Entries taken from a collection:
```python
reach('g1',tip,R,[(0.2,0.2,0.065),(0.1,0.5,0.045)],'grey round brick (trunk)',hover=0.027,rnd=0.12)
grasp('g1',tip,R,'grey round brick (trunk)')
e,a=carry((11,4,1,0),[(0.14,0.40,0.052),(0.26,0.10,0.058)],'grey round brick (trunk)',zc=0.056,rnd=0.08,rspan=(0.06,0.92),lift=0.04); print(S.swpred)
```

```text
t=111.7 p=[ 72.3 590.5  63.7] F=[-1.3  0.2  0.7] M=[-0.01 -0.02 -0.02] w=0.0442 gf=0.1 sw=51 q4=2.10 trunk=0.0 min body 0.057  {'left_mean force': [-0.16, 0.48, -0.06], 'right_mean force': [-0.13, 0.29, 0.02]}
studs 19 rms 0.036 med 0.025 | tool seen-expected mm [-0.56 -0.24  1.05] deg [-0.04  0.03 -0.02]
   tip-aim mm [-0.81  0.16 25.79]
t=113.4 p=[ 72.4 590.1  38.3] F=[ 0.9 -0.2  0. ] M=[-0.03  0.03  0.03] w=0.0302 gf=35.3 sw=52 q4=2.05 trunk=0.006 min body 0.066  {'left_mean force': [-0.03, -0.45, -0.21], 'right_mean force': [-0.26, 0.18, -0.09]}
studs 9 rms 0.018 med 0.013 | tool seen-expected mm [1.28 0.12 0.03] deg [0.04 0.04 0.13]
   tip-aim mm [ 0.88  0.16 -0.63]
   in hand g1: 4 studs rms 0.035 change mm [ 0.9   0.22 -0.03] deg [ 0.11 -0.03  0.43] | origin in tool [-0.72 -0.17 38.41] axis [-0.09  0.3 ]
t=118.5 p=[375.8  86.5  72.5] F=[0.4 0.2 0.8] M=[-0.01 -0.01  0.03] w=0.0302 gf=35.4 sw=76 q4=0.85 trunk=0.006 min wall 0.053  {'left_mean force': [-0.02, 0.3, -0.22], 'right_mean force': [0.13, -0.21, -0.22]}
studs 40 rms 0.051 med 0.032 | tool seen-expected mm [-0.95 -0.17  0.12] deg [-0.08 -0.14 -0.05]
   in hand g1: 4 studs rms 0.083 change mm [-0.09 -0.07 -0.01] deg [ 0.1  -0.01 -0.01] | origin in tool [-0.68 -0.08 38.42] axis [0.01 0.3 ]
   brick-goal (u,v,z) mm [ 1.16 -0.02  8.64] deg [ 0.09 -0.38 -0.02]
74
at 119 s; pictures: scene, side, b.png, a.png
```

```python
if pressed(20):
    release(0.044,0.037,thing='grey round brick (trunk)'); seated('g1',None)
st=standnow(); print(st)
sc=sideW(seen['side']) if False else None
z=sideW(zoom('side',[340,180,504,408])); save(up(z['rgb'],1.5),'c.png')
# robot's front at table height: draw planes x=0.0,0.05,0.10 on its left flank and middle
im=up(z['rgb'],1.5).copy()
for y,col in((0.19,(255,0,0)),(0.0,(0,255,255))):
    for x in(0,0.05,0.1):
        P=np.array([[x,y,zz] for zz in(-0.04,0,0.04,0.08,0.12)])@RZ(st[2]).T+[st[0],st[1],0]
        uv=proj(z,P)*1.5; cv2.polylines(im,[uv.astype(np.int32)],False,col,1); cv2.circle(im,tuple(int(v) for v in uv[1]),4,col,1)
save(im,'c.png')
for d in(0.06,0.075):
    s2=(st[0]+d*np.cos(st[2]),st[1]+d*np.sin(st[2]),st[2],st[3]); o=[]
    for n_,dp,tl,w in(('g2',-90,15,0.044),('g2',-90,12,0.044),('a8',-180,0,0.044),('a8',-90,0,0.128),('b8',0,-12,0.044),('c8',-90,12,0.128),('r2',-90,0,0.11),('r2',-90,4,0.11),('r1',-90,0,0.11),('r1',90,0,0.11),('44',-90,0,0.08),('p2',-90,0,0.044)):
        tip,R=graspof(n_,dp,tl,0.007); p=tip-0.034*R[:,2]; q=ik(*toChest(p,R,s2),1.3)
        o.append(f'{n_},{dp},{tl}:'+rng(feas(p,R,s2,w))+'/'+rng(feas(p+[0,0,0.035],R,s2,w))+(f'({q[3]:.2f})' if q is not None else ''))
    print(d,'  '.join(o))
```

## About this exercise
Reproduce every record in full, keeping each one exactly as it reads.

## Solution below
```python
reach('g1',tip,R,[(0.2,0.2,0.065),(0.1,0.5,0.045)],'grey round brick (trunk)',hover=0.027,rnd=0.12)
grasp('g1',tip,R,'grey round brick (trunk)')
e,a=carry((11,4,1,0),[(0.14,0.40,0.052),(0.26,0.10,0.058)],'grey round brick (trunk)',zc=0.056,rnd=0.08,rspan=(0.06,0.92),lift=0.04); print(S.swpred)
```

```text
t=111.7 p=[ 72.3 590.5  63.7] F=[-1.3  0.2  0.7] M=[-0.01 -0.02 -0.02] w=0.0442 gf=0.1 sw=51 q4=2.10 trunk=0.0 min body 0.057  {'left_mean force': [-0.16, 0.48, -0.06], 'right_mean force': [-0.13, 0.29, 0.02]}
studs 19 rms 0.036 med 0.025 | tool seen-expected mm [-0.56 -0.24  1.05] deg [-0.04  0.03 -0.02]
   tip-aim mm [-0.81  0.16 25.79]
t=113.4 p=[ 72.4 590.1  38.3] F=[ 0.9 -0.2  0. ] M=[-0.03  0.03  0.03] w=0.0302 gf=35.3 sw=52 q4=2.05 trunk=0.006 min body 0.066  {'left_mean force': [-0.03, -0.45, -0.21], 'right_mean force': [-0.26, 0.18, -0.09]}
studs 9 rms 0.018 med 0.013 | tool seen-expected mm [1.28 0.12 0.03] deg [0.04 0.04 0.13]
   tip-aim mm [ 0.88  0.16 -0.63]
   in hand g1: 4 studs rms 0.035 change mm [ 0.9   0.22 -0.03] deg [ 0.11 -0.03  0.43] | origin in tool [-0.72 -0.17 38.41] axis [-0.09  0.3 ]
t=118.5 p=[375.8  86.5  72.5] F=[0.4 0.2 0.8] M=[-0.01 -0.01  0.03] w=0.0302 gf=35.4 sw=76 q4=0.85 trunk=0.006 min wall 0.053  {'left_mean force': [-0.02, 0.3, -0.22], 'right_mean force': [0.13, -0.21, -0.22]}
studs 40 rms 0.051 med 0.032 | tool seen-expected mm [-0.95 -0.17  0.12] deg [-0.08 -0.14 -0.05]
   in hand g1: 4 studs rms 0.083 change mm [-0.09 -0.07 -0.01] deg [ 0.1  -0.01 -0.01] | origin in tool [-0.68 -0.08 38.42] axis [0.01 0.3 ]
   brick-goal (u,v,z) mm [ 1.16 -0.02  8.64] deg [ 0.09 -0.38 -0.02]
74
at 119 s; pictures: scene, side, b.png, a.png
```

```python
if pressed(20):
    release(0.044,0.037,thing='grey round brick (trunk)'); seated('g1',None)
st=standnow(); print(st)
sc=sideW(seen['side']) if False else None
z=sideW(zoom('side',[340,180,504,408])); save(up(z['rgb'],1.5),'c.png')
# robot's front at table height: draw planes x=0.0,0.05,0.10 on its left flank and middle
im=up(z['rgb'],1.5).copy()
for y,col in((0.19,(255,0,0)),(0.0,(0,255,255))):
    for x in(0,0.05,0.1):
        P=np.array([[x,y,zz] for zz in(-0.04,0,0.04,0.08,0.12)])@RZ(st[2]).T+[st[0],st[1],0]
        uv=proj(z,P)*1.5; cv2.polylines(im,[uv.astype(np.int32)],False,col,1); cv2.circle(im,tuple(int(v) for v in uv[1]),4,col,1)
save(im,'c.png')
for d in(0.06,0.075):
    s2=(st[0]+d*np.cos(st[2]),st[1]+d*np.sin(st[2]),st[2],st[3]); o=[]
    for n_,dp,tl,w in(('g2',-90,15,0.044),('g2',-90,12,0.044),('a8',-180,0,0.044),('a8',-90,0,0.128),('b8',0,-12,0.044),('c8',-90,12,0.128),('r2',-90,0,0.11),('r2',-90,4,0.11),('r1',-90,0,0.11),('r1',90,0,0.11),('44',-90,0,0.08),('p2',-90,0,0.044)):
        tip,R=graspof(n_,dp,tl,0.007); p=tip-0.034*R[:,2]; q=ik(*toChest(p,R,s2),1.3)
        o.append(f'{n_},{dp},{tl}:'+rng(feas(p,R,s2,w))+'/'+rng(feas(p+[0,0,0.035],R,s2,w))+(f'({q[3]:.2f})' if q is not None else ''))
    print(d,'  '.join(o))
```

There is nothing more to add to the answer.